There are a lot of Neapolitan comic operas from the 18th century, going from Pergolesi to Paisiello. Sometimes the country characters sing in dialect while the noble characters sing in high Italian.
A long Italian theatral tradition was the 'commedia dell'arte', in which several characters (maschere) freely improvise on a sketched script. The maschere were always the same, each own having his/her idiosincrasies and speaking his/her dialect. For example, the physician was always from Bologna (the medical school there dates back to Middle Age): this is why maestro Spinelloccio in GIANNI SCHICCHI speaks with an heavy Bolognese accent (for example "Bolognese" sonds more like "Bologneshe").

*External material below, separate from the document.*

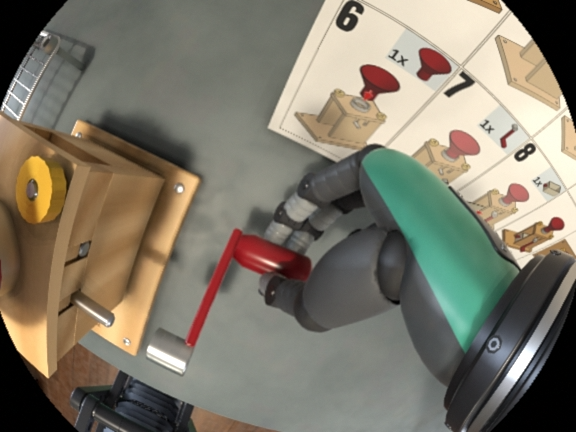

Sometimes you hear Despina in COSI' FAN TUTTE - acting en travesti as the physician - sung with a light Bolognese accent, and it doesn't sound inappropriate at all. On the contrary, the very same maschere in ARIADNE AUF NAXOS cannot speak their original dialects - it would have been very difficult for Hofmannsthal to render this effect in German - so I find that they somewhat lack individuality and dephtness.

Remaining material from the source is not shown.